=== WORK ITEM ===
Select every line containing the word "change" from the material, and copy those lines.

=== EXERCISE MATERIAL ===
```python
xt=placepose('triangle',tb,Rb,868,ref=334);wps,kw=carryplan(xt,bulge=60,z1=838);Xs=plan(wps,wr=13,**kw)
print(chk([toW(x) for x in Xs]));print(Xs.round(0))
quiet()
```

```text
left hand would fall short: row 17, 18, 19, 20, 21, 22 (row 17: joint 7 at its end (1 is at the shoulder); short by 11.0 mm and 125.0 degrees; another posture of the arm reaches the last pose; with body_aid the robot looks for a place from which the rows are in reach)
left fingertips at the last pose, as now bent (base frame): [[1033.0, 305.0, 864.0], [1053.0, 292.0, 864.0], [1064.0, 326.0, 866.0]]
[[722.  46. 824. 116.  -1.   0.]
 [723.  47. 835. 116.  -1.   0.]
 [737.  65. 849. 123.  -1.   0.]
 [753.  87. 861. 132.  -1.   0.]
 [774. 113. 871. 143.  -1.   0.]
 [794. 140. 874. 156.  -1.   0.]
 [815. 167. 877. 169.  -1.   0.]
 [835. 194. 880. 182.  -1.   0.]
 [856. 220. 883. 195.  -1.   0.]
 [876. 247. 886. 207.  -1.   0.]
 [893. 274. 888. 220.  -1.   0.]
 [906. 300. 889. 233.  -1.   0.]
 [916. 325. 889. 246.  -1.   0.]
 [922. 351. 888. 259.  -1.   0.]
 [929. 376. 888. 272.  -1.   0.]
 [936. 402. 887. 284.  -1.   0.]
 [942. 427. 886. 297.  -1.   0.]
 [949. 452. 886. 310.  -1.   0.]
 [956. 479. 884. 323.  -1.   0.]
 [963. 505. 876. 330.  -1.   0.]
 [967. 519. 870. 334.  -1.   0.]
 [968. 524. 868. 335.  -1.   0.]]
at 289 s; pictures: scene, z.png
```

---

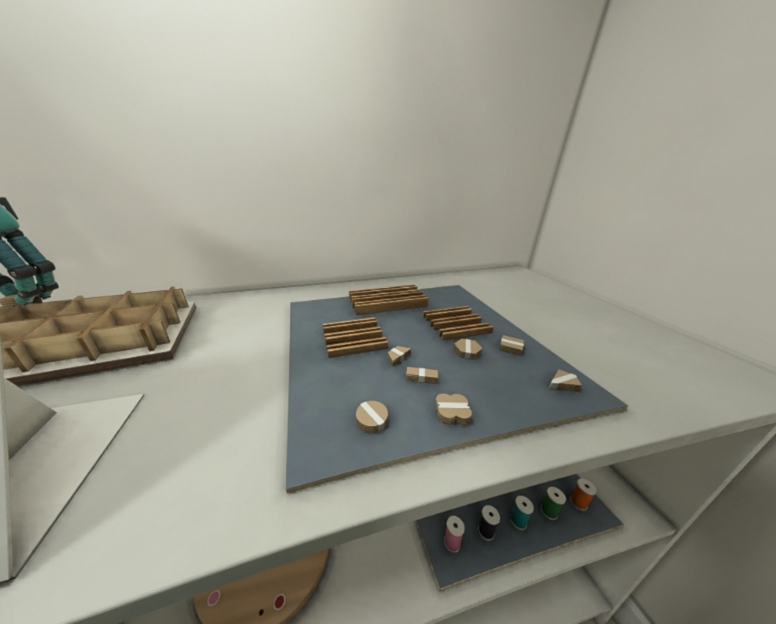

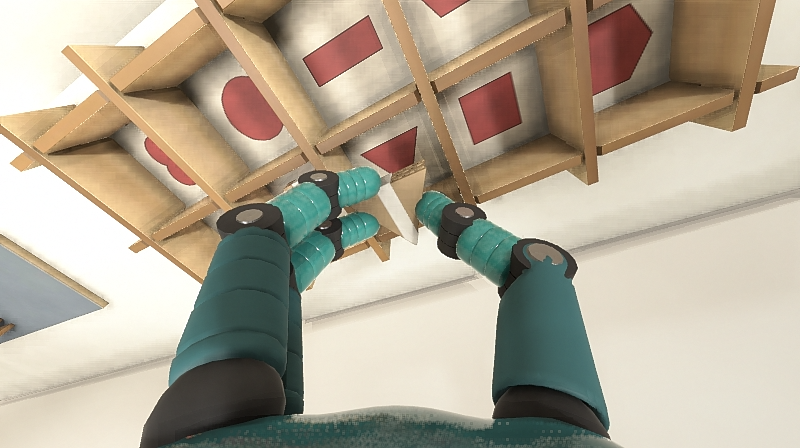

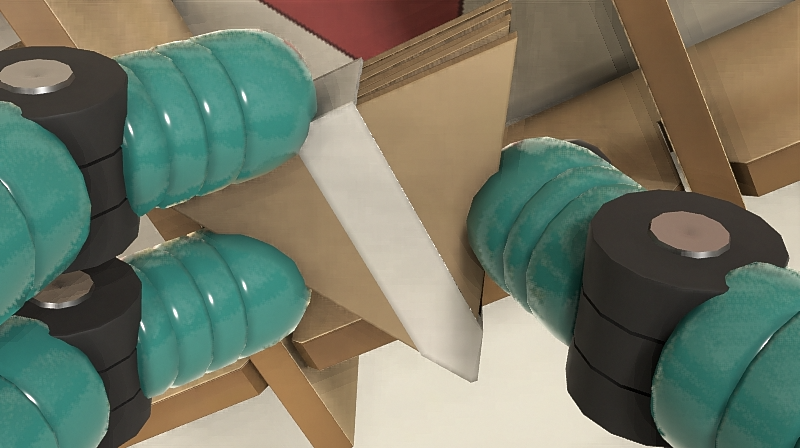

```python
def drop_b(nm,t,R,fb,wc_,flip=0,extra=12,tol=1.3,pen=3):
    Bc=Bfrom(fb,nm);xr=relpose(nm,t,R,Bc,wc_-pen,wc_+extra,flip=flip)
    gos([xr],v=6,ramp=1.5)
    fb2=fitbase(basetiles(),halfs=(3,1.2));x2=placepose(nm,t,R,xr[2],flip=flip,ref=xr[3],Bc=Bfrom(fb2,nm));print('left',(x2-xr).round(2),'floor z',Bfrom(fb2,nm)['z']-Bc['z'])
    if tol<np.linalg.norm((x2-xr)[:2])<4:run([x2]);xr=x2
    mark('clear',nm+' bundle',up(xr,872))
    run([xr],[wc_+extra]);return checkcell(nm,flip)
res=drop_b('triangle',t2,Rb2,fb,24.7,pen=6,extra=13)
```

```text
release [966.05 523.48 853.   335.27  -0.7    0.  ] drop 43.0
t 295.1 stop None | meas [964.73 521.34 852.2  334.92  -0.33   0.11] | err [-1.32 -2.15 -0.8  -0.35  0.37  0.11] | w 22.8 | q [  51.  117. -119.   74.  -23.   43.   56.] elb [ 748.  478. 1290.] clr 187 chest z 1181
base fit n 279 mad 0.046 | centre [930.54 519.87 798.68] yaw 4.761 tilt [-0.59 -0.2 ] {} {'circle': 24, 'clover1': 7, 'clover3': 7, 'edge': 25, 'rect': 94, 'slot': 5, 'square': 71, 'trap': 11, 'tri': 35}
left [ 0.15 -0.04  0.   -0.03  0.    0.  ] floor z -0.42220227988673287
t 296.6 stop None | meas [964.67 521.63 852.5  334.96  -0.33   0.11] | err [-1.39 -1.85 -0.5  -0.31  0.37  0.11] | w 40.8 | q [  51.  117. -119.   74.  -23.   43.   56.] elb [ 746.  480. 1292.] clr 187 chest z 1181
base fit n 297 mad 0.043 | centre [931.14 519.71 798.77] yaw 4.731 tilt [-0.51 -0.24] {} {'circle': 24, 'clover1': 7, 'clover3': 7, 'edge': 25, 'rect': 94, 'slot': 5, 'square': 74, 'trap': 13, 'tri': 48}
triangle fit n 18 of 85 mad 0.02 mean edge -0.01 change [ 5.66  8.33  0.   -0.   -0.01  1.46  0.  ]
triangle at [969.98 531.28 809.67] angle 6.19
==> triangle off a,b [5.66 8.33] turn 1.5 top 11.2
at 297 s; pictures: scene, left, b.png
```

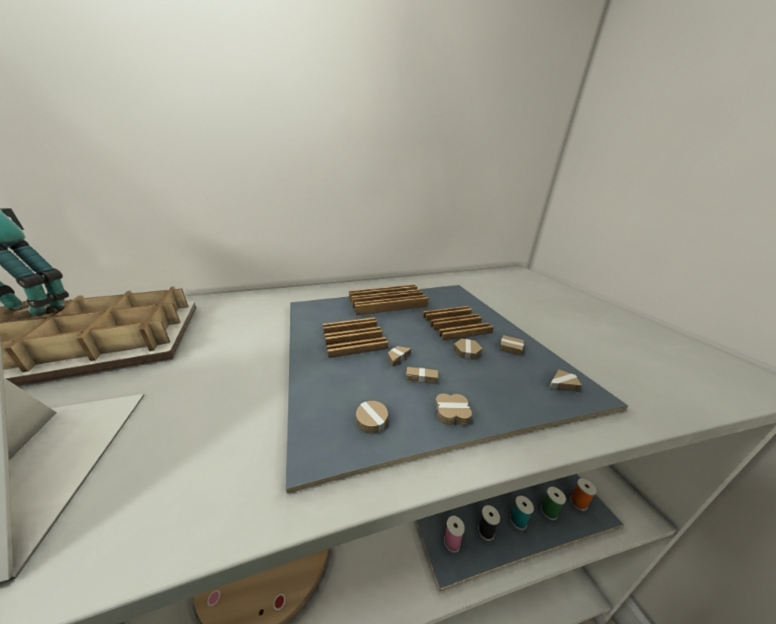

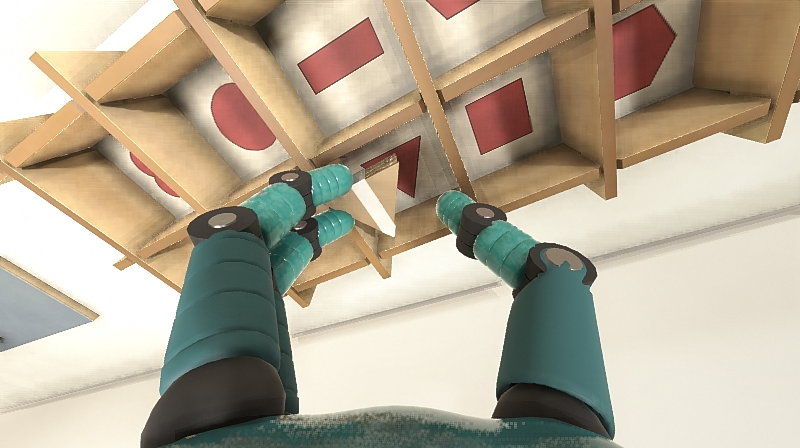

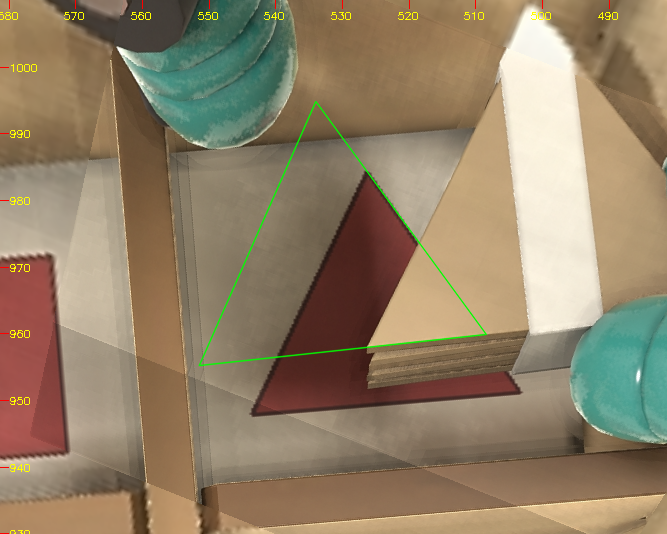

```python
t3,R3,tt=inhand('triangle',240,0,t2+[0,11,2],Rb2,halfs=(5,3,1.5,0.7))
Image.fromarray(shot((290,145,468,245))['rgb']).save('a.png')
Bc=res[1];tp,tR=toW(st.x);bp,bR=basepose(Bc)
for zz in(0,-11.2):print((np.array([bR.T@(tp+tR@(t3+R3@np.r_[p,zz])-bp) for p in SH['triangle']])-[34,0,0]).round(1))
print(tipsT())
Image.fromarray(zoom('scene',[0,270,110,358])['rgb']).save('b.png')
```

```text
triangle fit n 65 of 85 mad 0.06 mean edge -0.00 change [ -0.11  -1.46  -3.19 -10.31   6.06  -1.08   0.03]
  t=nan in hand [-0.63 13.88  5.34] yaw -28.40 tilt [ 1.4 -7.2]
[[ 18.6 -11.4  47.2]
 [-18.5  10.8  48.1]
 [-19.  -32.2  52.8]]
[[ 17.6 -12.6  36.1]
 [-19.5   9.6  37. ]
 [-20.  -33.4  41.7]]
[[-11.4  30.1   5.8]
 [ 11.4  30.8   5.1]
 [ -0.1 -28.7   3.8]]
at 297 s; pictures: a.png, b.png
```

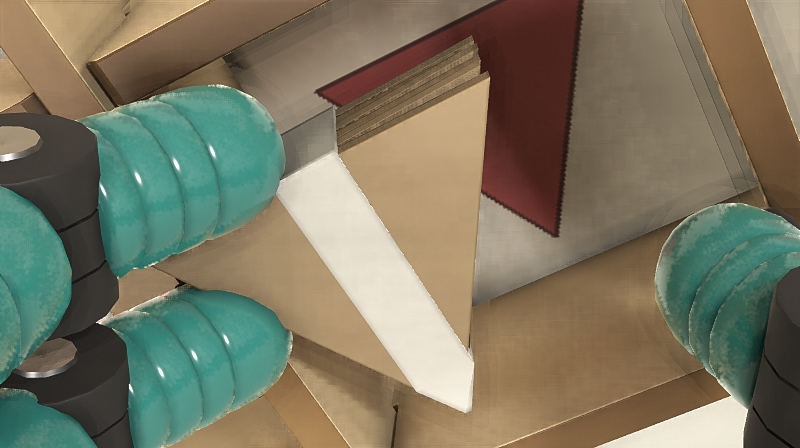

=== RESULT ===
triangle fit n 18 of 85 mad 0.02 mean edge -0.01 change [ 5.66  8.33  0.   -0.   -0.01  1.46  0.  ]
triangle fit n 65 of 85 mad 0.06 mean edge -0.00 change [ -0.11  -1.46  -3.19 -10.31   6.06  -1.08   0.03]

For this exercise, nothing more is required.